NATO, whose foreign ministers will meet next week, is dying, and, as it enters its twilight years, the US should encourage the EU to grow into its global responsibilities. For, despite all their differences and mutual dissatisfactions, Europe and the US know that each is the best friend either is likely to have for the foreseeable future.

LONDON – NATO, whose foreign ministers will meet next week, is dying. Death, of course, comes to all living things. And, as NATO approaches its 60th birthday next spring, there seems no immediate urgency about writing its obituary; 60-year-olds may reasonably look forward to another decade, perhaps two or even three, of active and productive life. But perhaps it is now time for some discreet reflection on the fact that “the old man will not always be with us.”

Human institutions, like human beings, can collapse with surprising speed once they have outlived their usefulness. The dramatic dissolution of the Soviet Union stands as a reminder of what can happen to organizations when doubts take hold as to whether they still serve any real interests other than those of their own apparatchiks – and how suddenly such doubts can grow when they attempt to convert themselves into something they are not.
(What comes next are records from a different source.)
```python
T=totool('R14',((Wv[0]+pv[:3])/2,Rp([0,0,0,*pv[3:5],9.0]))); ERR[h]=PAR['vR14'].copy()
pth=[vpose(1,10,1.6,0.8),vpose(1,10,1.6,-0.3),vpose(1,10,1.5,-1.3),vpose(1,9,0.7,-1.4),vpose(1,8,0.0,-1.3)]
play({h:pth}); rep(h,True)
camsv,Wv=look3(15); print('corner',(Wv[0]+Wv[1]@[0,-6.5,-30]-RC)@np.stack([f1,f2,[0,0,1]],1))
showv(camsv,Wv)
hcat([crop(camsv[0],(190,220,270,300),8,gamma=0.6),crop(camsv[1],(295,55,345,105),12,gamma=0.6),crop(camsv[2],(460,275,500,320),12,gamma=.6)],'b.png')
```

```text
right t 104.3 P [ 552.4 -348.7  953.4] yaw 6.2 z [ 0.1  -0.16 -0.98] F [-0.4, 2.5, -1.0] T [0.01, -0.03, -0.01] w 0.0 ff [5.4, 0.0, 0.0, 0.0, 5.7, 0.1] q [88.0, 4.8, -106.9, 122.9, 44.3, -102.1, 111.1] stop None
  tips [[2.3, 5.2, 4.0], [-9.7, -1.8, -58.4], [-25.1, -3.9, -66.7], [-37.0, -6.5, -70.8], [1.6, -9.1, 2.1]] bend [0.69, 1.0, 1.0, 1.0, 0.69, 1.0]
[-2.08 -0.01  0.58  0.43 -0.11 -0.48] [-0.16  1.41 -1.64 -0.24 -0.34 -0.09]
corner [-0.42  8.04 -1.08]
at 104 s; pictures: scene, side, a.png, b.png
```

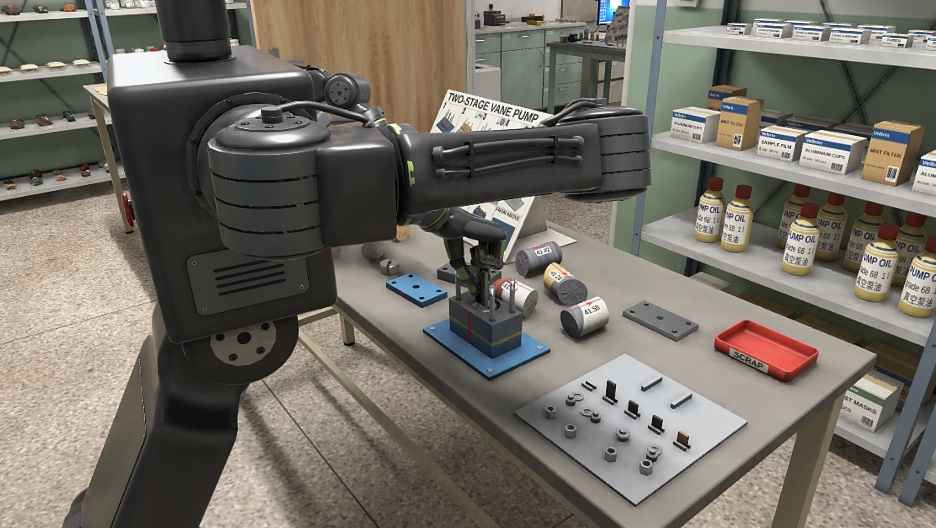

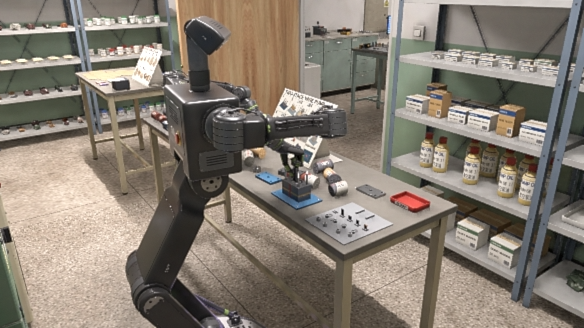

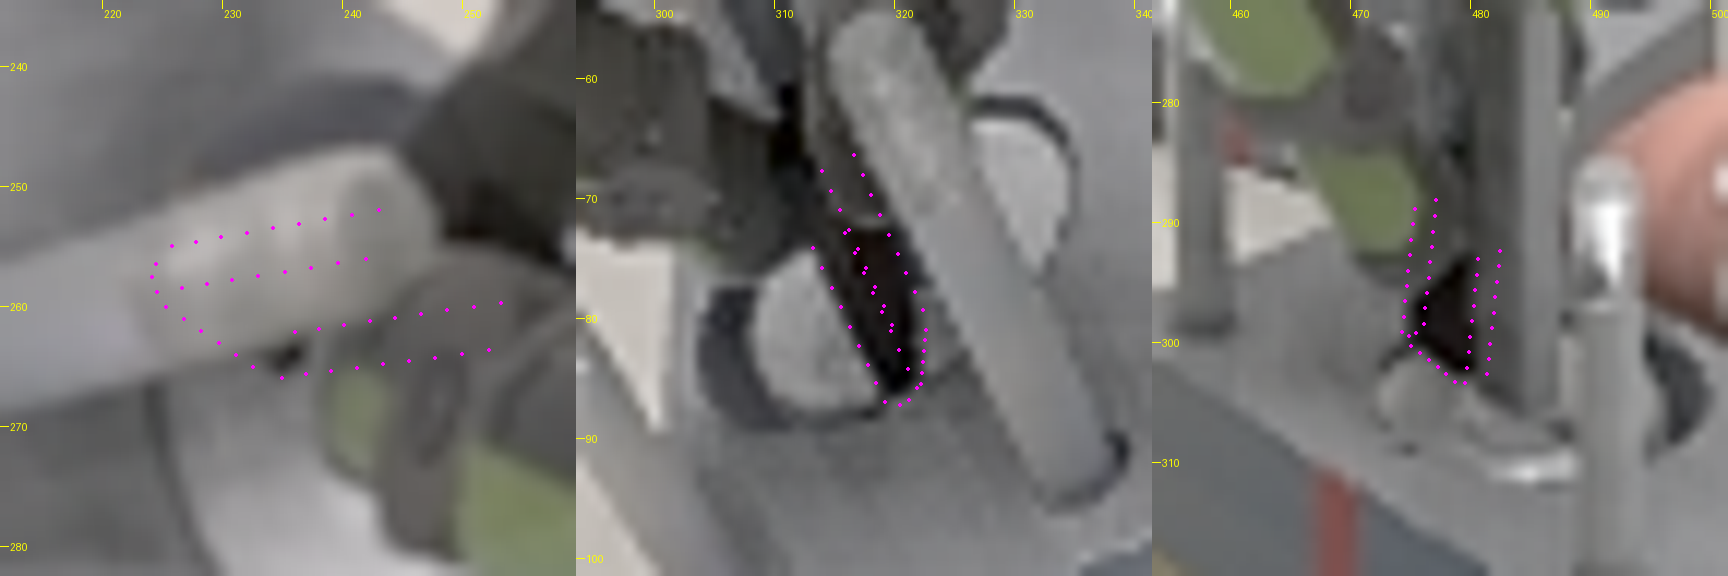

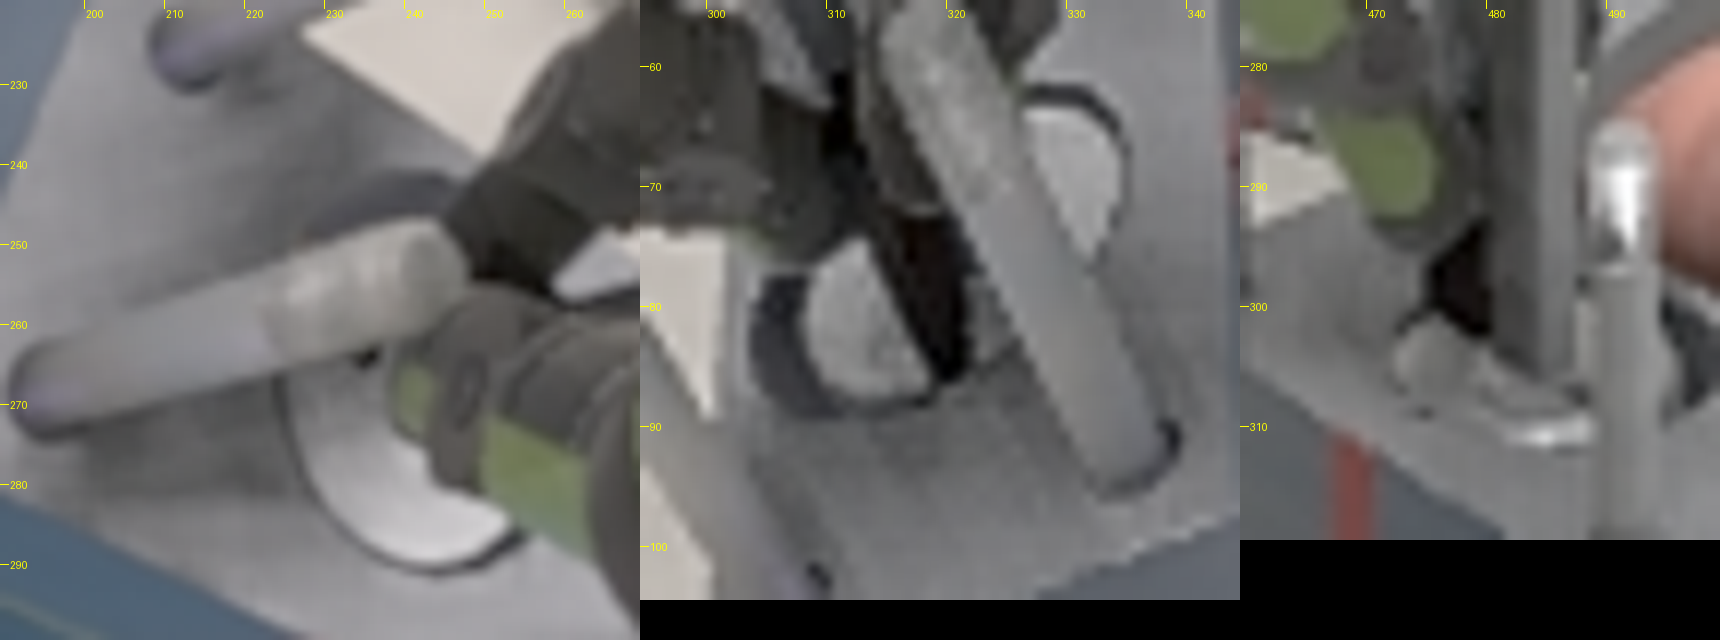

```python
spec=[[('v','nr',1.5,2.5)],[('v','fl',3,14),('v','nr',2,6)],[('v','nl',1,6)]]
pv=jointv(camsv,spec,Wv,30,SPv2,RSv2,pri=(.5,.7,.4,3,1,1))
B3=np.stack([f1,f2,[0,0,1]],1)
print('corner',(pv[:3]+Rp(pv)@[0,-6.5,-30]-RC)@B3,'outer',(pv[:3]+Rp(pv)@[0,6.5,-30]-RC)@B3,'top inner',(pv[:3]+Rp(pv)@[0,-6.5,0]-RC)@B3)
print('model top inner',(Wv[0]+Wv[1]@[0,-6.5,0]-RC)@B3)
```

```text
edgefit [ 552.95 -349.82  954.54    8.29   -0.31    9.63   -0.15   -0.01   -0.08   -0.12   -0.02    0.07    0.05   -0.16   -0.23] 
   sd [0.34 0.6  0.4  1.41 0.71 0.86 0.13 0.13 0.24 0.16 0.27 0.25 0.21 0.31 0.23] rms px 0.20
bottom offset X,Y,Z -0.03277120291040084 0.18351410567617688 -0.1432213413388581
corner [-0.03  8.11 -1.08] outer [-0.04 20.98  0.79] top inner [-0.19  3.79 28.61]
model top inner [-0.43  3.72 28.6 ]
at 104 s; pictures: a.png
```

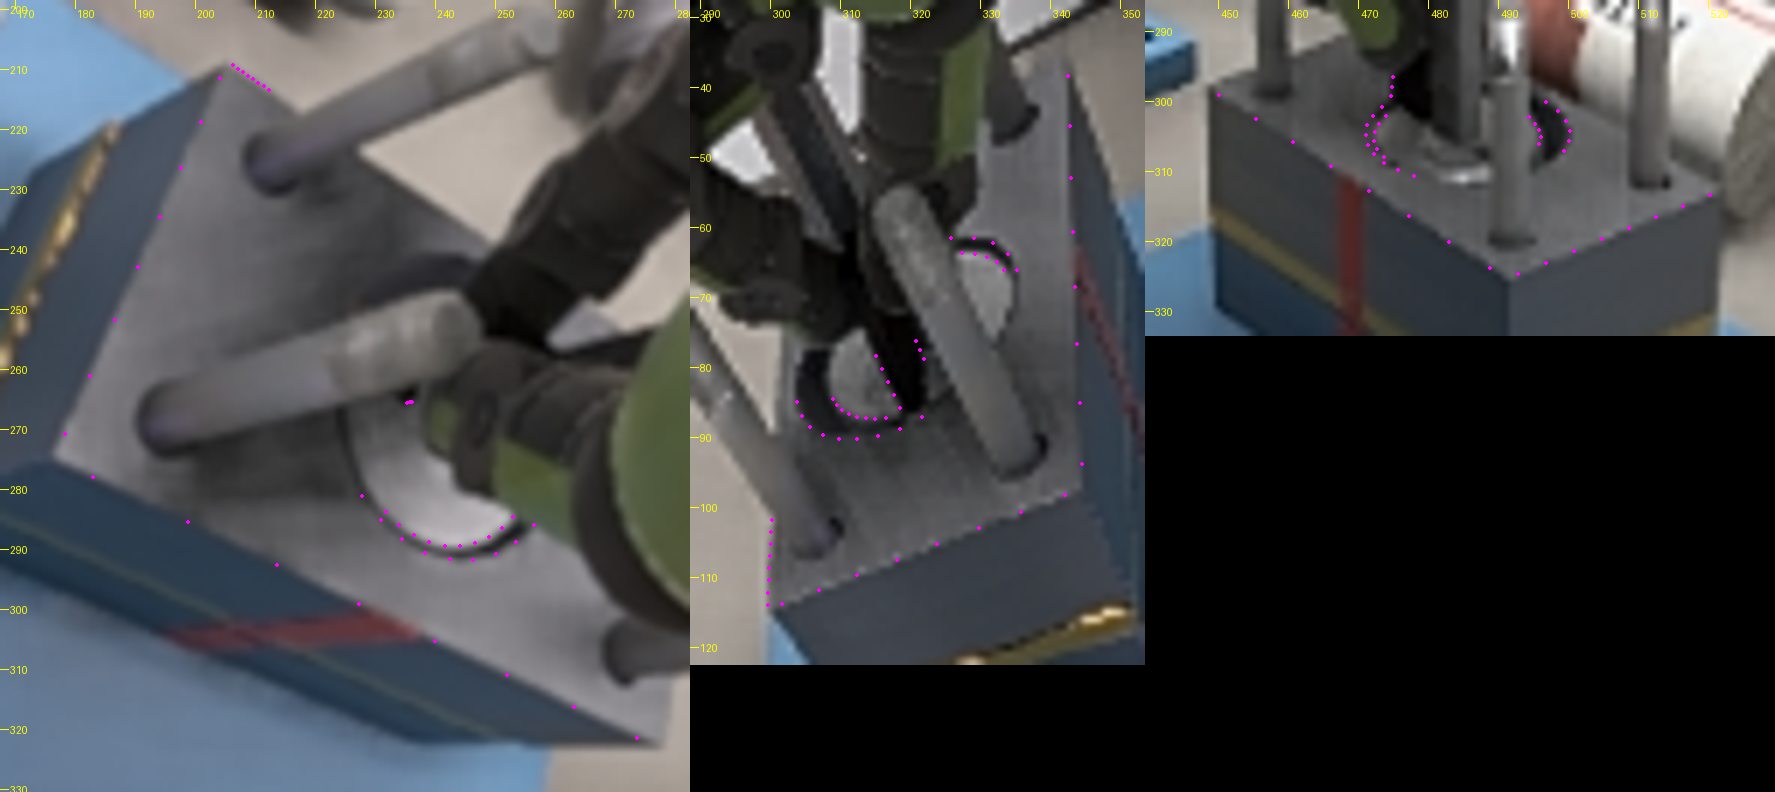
NATO has, of course, shown remarkable tenacity. It should have disappeared when the Soviet Union collapsed and the Warsaw Pact evaporated; its job was done. But then came the Balkans crises of the 1990s, culminating in the realization that only American military power could put a stop to Serbian President Slobodan Milosevic’s ethnic cleansing of Kosovo. And then came the terrorist attacks of September 11, 2001, making the “out of area or out of business” choice seem a no-brainer. So NATO remains in business, and in Afghanistan.